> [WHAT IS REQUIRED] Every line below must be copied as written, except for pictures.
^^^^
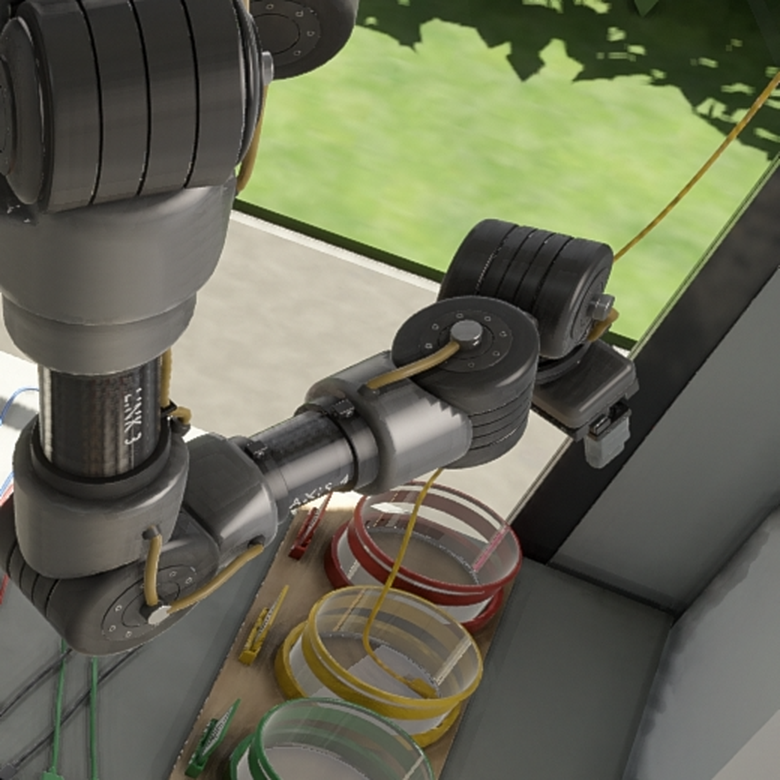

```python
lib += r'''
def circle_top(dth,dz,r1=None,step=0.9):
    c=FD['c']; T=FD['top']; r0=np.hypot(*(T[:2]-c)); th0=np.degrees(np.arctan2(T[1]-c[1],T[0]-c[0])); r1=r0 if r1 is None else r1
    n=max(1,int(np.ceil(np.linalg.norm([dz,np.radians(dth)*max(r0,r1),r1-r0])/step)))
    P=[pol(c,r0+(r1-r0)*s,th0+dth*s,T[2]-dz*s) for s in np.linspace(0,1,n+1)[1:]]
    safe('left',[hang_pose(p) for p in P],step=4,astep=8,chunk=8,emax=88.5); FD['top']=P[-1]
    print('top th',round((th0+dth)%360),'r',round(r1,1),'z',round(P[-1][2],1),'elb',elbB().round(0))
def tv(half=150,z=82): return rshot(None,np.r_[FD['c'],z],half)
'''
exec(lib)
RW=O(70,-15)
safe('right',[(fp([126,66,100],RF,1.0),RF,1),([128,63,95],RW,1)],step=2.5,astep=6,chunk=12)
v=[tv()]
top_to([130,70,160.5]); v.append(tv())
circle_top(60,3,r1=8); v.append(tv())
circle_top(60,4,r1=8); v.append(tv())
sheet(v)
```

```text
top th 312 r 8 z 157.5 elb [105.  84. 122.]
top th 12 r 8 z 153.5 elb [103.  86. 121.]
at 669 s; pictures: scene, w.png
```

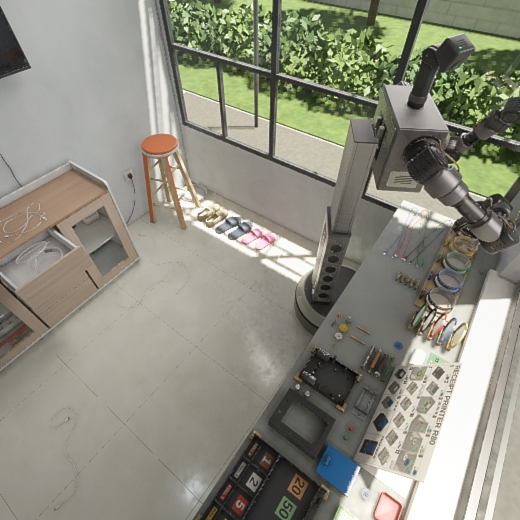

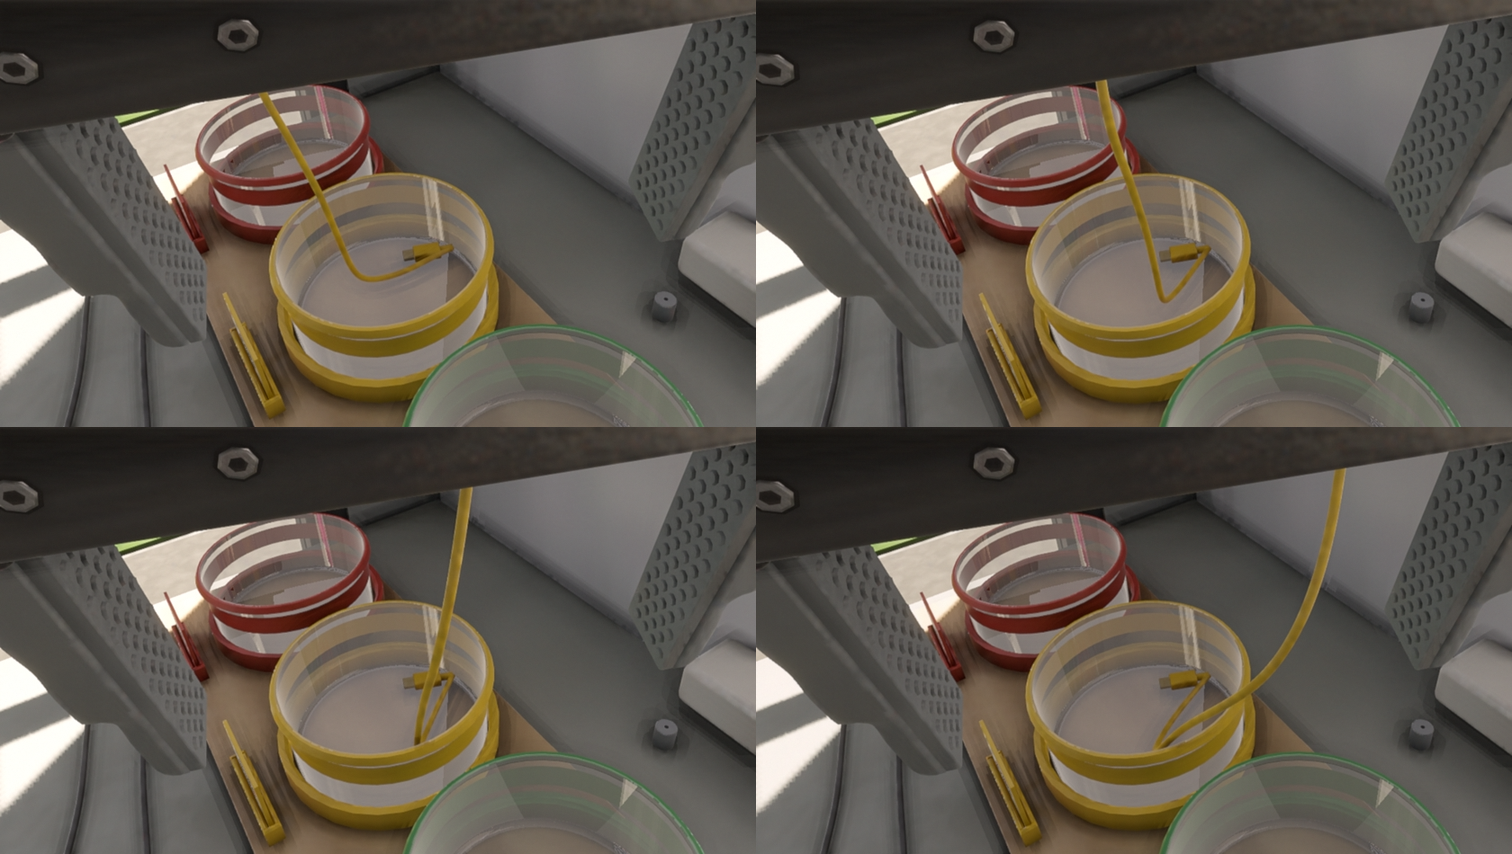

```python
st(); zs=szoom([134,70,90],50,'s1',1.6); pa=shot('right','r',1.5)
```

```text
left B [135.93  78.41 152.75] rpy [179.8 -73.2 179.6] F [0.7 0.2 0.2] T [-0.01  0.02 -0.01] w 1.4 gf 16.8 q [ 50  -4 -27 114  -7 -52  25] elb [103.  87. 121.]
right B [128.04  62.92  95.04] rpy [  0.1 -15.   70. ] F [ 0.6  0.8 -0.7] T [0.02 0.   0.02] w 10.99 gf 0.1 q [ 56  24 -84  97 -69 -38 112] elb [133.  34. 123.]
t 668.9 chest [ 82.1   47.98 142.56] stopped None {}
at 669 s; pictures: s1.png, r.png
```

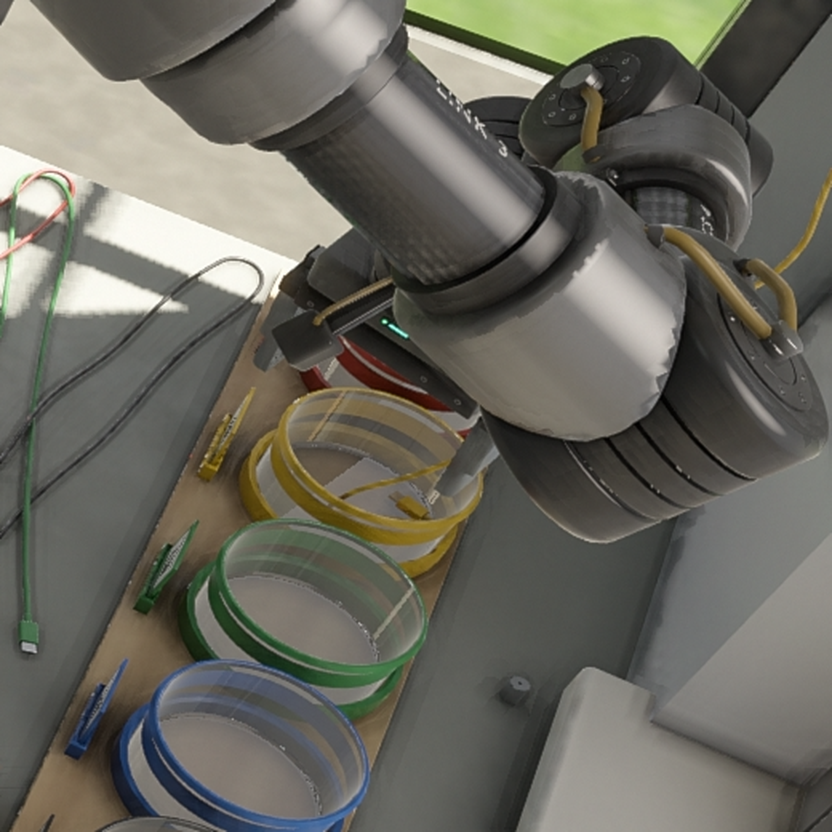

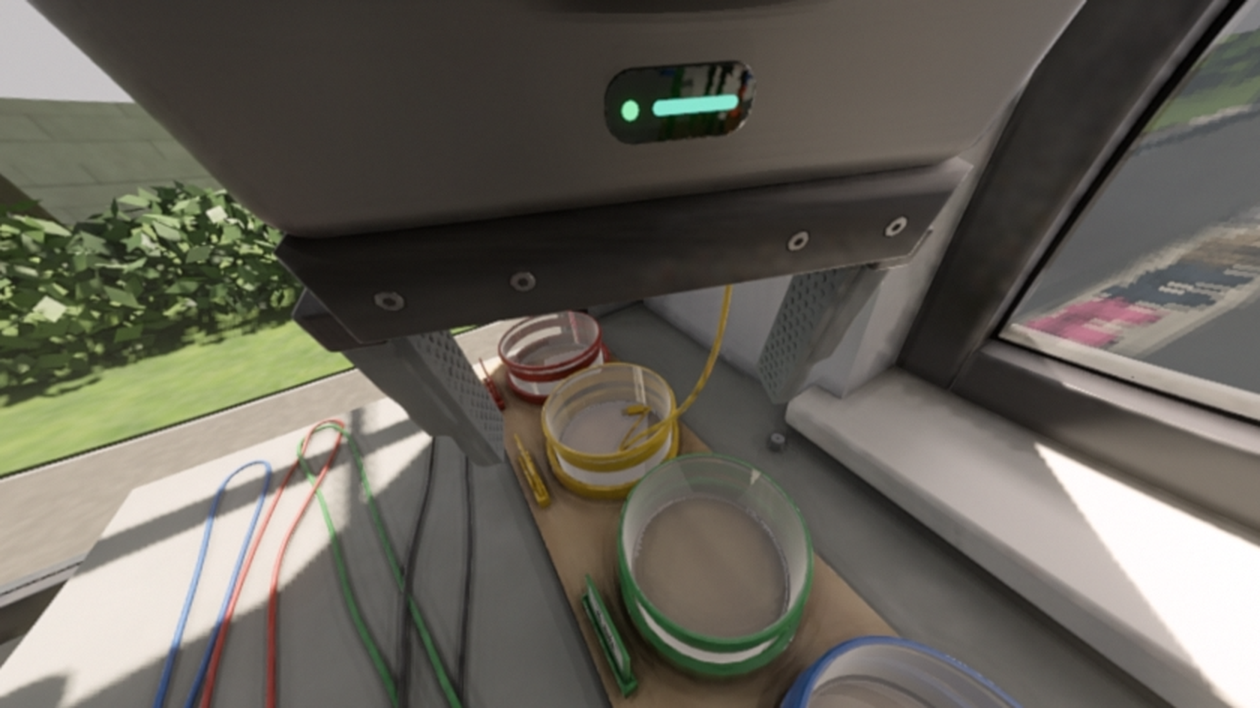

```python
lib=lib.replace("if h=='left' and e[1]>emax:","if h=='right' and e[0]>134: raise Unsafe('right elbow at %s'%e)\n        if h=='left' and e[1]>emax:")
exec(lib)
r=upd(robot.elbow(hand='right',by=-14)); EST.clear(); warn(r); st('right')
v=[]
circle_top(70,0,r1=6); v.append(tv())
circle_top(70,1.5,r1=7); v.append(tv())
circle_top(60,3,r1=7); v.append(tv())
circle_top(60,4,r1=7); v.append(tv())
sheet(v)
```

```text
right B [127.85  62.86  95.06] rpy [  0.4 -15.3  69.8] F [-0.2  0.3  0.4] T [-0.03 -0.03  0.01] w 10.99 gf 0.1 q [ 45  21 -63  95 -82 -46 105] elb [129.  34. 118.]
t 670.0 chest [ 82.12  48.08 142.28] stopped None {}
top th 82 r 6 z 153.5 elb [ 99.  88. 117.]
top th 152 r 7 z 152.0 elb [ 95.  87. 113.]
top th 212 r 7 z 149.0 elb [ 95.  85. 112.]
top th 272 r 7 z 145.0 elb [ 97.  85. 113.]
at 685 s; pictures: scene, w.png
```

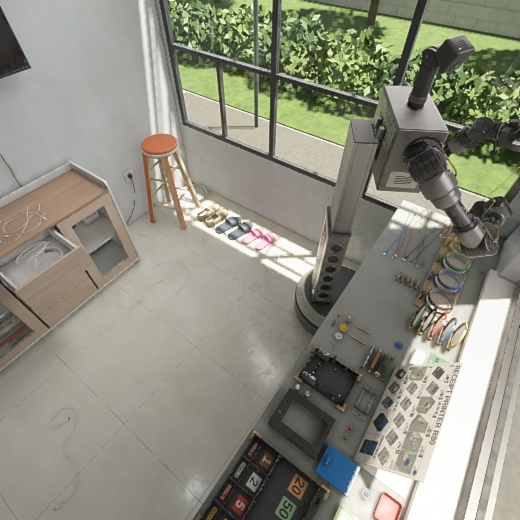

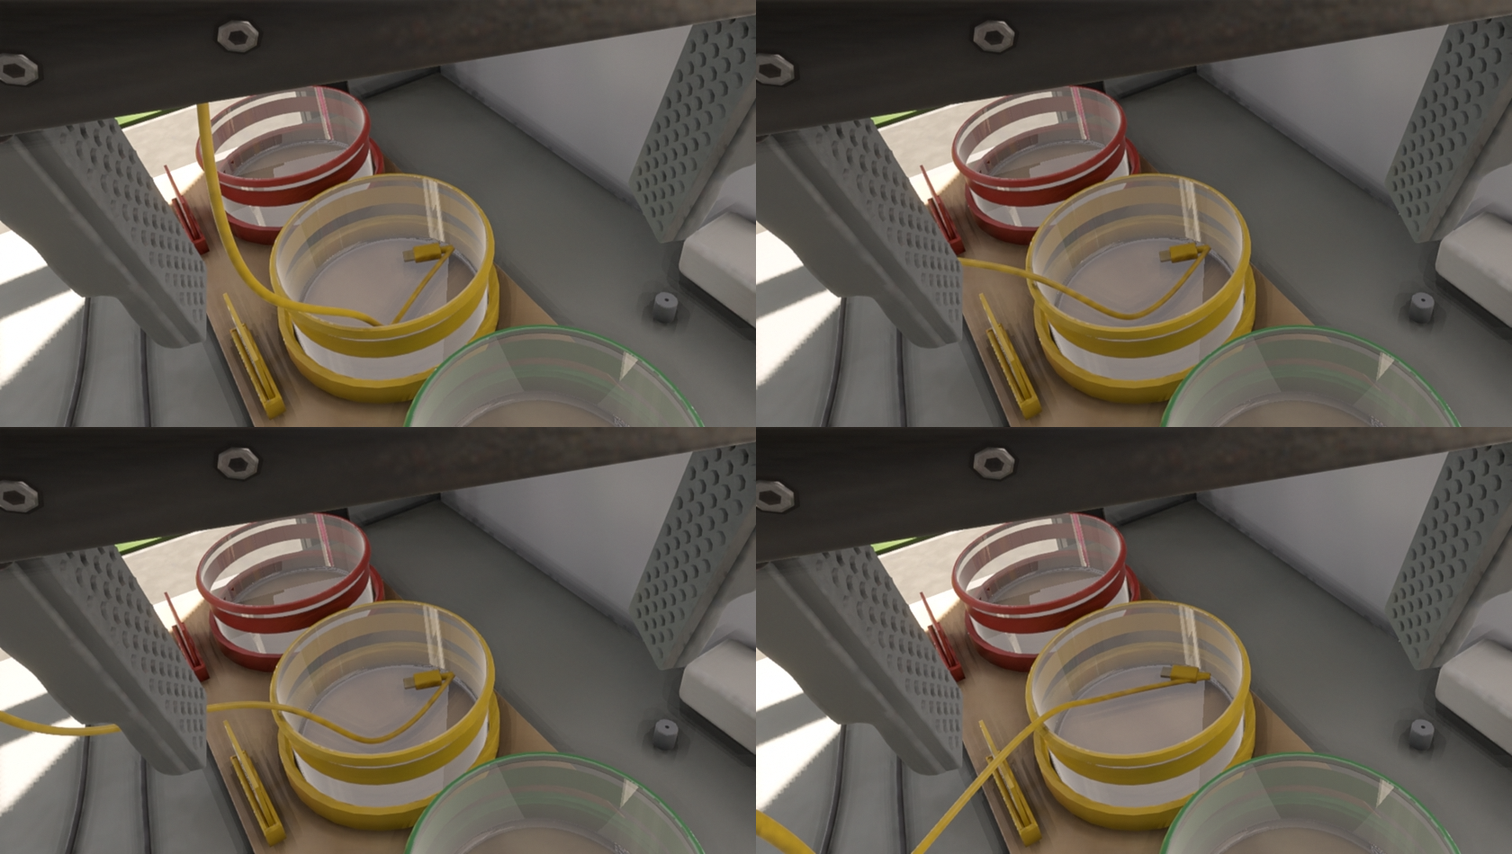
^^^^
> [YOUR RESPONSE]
```python
lib += r'''
def circle_top(dth,dz,r1=None,step=0.9):
    c=FD['c']; T=FD['top']; r0=np.hypot(*(T[:2]-c)); th0=np.degrees(np.arctan2(T[1]-c[1],T[0]-c[0])); r1=r0 if r1 is None else r1
    n=max(1,int(np.ceil(np.linalg.norm([dz,np.radians(dth)*max(r0,r1),r1-r0])/step)))
    P=[pol(c,r0+(r1-r0)*s,th0+dth*s,T[2]-dz*s) for s in np.linspace(0,1,n+1)[1:]]
    safe('left',[hang_pose(p) for p in P],step=4,astep=8,chunk=8,emax=88.5); FD['top']=P[-1]
    print('top th',round((th0+dth)%360),'r',round(r1,1),'z',round(P[-1][2],1),'elb',elbB().round(0))
def tv(half=150,z=82): return rshot(None,np.r_[FD['c'],z],half)
'''
exec(lib)
RW=O(70,-15)
safe('right',[(fp([126,66,100],RF,1.0),RF,1),([128,63,95],RW,1)],step=2.5,astep=6,chunk=12)
v=[tv()]
top_to([130,70,160.5]); v.append(tv())
circle_top(60,3,r1=8); v.append(tv())
circle_top(60,4,r1=8); v.append(tv())
sheet(v)
```

```text
top th 312 r 8 z 157.5 elb [105.  84. 122.]
top th 12 r 8 z 153.5 elb [103.  86. 121.]
at 669 s; pictures: scene, w.png
```



```python
st(); zs=szoom([134,70,90],50,'s1',1.6); pa=shot('right','r',1.5)
```

```text
left B [135.93  78.41 152.75] rpy [179.8 -73.2 179.6] F [0.7 0.2 0.2] T [-0.01  0.02 -0.01] w 1.4 gf 16.8 q [ 50  -4 -27 114  -7 -52  25] elb [103.  87. 121.]
right B [128.04  62.92  95.04] rpy [  0.1 -15.   70. ] F [ 0.6  0.8 -0.7] T [0.02 0.   0.02] w 10.99 gf 0.1 q [ 56  24 -84  97 -69 -38 112] elb [133.  34. 123.]
t 668.9 chest [ 82.1   47.98 142.56] stopped None {}
at 669 s; pictures: s1.png, r.png
```



```python
lib=lib.replace("if h=='left' and e[1]>emax:","if h=='right' and e[0]>134: raise Unsafe('right elbow at %s'%e)\n        if h=='left' and e[1]>emax:")
exec(lib)
r=upd(robot.elbow(hand='right',by=-14)); EST.clear(); warn(r); st('right')
v=[]
circle_top(70,0,r1=6); v.append(tv())
circle_top(70,1.5,r1=7); v.append(tv())
circle_top(60,3,r1=7); v.append(tv())
circle_top(60,4,r1=7); v.append(tv())
sheet(v)
```

```text
right B [127.85  62.86  95.06] rpy [  0.4 -15.3  69.8] F [-0.2  0.3  0.4] T [-0.03 -0.03  0.01] w 10.99 gf 0.1 q [ 45  21 -63  95 -82 -46 105] elb [129.  34. 118.]
t 670.0 chest [ 82.12  48.08 142.28] stopped None {}
top th 82 r 6 z 153.5 elb [ 99.  88. 117.]
top th 152 r 7 z 152.0 elb [ 95.  87. 113.]
top th 212 r 7 z 149.0 elb [ 95.  85. 112.]
top th 272 r 7 z 145.0 elb [ 97.  85. 113.]
at 685 s; pictures: scene, w.png
```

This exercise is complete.